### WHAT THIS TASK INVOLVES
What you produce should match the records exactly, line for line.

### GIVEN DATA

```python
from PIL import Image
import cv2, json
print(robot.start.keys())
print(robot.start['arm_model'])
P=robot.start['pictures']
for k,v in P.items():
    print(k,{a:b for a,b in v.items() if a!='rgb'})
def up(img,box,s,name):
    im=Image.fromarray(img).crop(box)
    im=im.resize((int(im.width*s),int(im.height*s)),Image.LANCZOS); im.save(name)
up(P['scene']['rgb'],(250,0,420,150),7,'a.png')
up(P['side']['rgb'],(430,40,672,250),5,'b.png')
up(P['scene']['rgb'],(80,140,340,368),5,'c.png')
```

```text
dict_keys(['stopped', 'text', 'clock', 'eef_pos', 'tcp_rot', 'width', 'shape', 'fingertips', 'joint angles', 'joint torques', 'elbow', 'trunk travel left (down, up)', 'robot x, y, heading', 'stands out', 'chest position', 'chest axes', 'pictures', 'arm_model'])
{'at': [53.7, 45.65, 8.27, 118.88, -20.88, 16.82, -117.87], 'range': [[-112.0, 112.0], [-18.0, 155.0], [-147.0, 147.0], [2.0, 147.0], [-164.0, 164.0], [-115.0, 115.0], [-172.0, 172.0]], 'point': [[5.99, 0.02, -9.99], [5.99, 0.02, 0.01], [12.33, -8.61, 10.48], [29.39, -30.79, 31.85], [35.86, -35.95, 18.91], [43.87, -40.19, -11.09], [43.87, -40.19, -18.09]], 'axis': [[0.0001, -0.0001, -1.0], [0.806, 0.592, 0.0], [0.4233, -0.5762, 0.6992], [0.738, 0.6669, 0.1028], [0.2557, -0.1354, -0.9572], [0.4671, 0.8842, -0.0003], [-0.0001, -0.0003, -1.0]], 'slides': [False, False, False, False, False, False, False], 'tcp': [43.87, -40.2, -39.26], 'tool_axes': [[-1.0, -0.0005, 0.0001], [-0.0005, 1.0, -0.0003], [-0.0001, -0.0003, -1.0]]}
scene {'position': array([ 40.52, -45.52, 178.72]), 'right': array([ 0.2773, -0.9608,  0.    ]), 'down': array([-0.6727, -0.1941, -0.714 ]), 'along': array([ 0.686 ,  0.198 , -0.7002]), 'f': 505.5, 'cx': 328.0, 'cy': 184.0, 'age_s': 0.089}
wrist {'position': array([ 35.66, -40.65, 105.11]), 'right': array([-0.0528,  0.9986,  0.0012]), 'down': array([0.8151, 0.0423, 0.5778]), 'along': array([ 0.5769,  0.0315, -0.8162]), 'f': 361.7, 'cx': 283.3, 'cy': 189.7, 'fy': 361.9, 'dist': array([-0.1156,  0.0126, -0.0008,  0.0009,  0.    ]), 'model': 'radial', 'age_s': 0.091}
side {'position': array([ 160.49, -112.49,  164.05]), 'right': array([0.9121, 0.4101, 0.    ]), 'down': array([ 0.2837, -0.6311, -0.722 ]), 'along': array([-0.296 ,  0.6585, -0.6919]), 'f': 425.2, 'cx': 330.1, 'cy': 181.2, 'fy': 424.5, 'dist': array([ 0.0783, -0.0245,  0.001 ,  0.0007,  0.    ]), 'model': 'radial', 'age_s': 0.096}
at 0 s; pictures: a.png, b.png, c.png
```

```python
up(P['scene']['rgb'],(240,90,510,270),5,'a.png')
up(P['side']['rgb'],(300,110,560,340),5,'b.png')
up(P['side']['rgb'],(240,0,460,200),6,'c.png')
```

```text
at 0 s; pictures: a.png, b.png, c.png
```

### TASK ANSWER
```python
from PIL import Image
import cv2, json
print(robot.start.keys())
print(robot.start['arm_model'])
P=robot.start['pictures']
for k,v in P.items():
    print(k,{a:b for a,b in v.items() if a!='rgb'})
def up(img,box,s,name):
    im=Image.fromarray(img).crop(box)
    im=im.resize((int(im.width*s),int(im.height*s)),Image.LANCZOS); im.save(name)
up(P['scene']['rgb'],(250,0,420,150),7,'a.png')
up(P['side']['rgb'],(430,40,672,250),5,'b.png')
up(P['scene']['rgb'],(80,140,340,368),5,'c.png')
```

```text
dict_keys(['stopped', 'text', 'clock', 'eef_pos', 'tcp_rot', 'width', 'shape', 'fingertips', 'joint angles', 'joint torques', 'elbow', 'trunk travel left (down, up)', 'robot x, y, heading', 'stands out', 'chest position', 'chest axes', 'pictures', 'arm_model'])
{'at': [53.7, 45.65, 8.27, 118.88, -20.88, 16.82, -117.87], 'range': [[-112.0, 112.0], [-18.0, 155.0], [-147.0, 147.0], [2.0, 147.0], [-164.0, 164.0], [-115.0, 115.0], [-172.0, 172.0]], 'point': [[5.99, 0.02, -9.99], [5.99, 0.02, 0.01], [12.33, -8.61, 10.48], [29.39, -30.79, 31.85], [35.86, -35.95, 18.91], [43.87, -40.19, -11.09], [43.87, -40.19, -18.09]], 'axis': [[0.0001, -0.0001, -1.0], [0.806, 0.592, 0.0], [0.4233, -0.5762, 0.6992], [0.738, 0.6669, 0.1028], [0.2557, -0.1354, -0.9572], [0.4671, 0.8842, -0.0003], [-0.0001, -0.0003, -1.0]], 'slides': [False, False, False, False, False, False, False], 'tcp': [43.87, -40.2, -39.26], 'tool_axes': [[-1.0, -0.0005, 0.0001], [-0.0005, 1.0, -0.0003], [-0.0001, -0.0003, -1.0]]}
scene {'position': array([ 40.52, -45.52, 178.72]), 'right': array([ 0.2773, -0.9608,  0.    ]), 'down': array([-0.6727, -0.1941, -0.714 ]), 'along': array([ 0.686 ,  0.198 , -0.7002]), 'f': 505.5, 'cx': 328.0, 'cy': 184.0, 'age_s': 0.089}
wrist {'position': array([ 35.66, -40.65, 105.11]), 'right': array([-0.0528,  0.9986,  0.0012]), 'down': array([0.8151, 0.0423, 0.5778]), 'along': array([ 0.5769,  0.0315, -0.8162]), 'f': 361.7, 'cx': 283.3, 'cy': 189.7, 'fy': 361.9, 'dist': array([-0.1156,  0.0126, -0.0008,  0.0009,  0.    ]), 'model': 'radial', 'age_s': 0.091}
side {'position': array([ 160.49, -112.49,  164.05]), 'right': array([0.9121, 0.4101, 0.    ]), 'down': array([ 0.2837, -0.6311, -0.722 ]), 'along': array([-0.296 ,  0.6585, -0.6919]), 'f': 425.2, 'cx': 330.1, 'cy': 181.2, 'fy': 424.5, 'dist': array([ 0.0783, -0.0245,  0.001 ,  0.0007,  0.    ]), 'model': 'radial', 'age_s': 0.096}
at 0 s; pictures: a.png, b.png, c.png
```

```python
up(P['scene']['rgb'],(240,90,510,270),5,'a.png')
up(P['side']['rgb'],(300,110,560,340),5,'b.png')
up(P['side']['rgb'],(240,0,460,200),6,'c.png')
```

```text
at 0 s; pictures: a.png, b.png, c.png
```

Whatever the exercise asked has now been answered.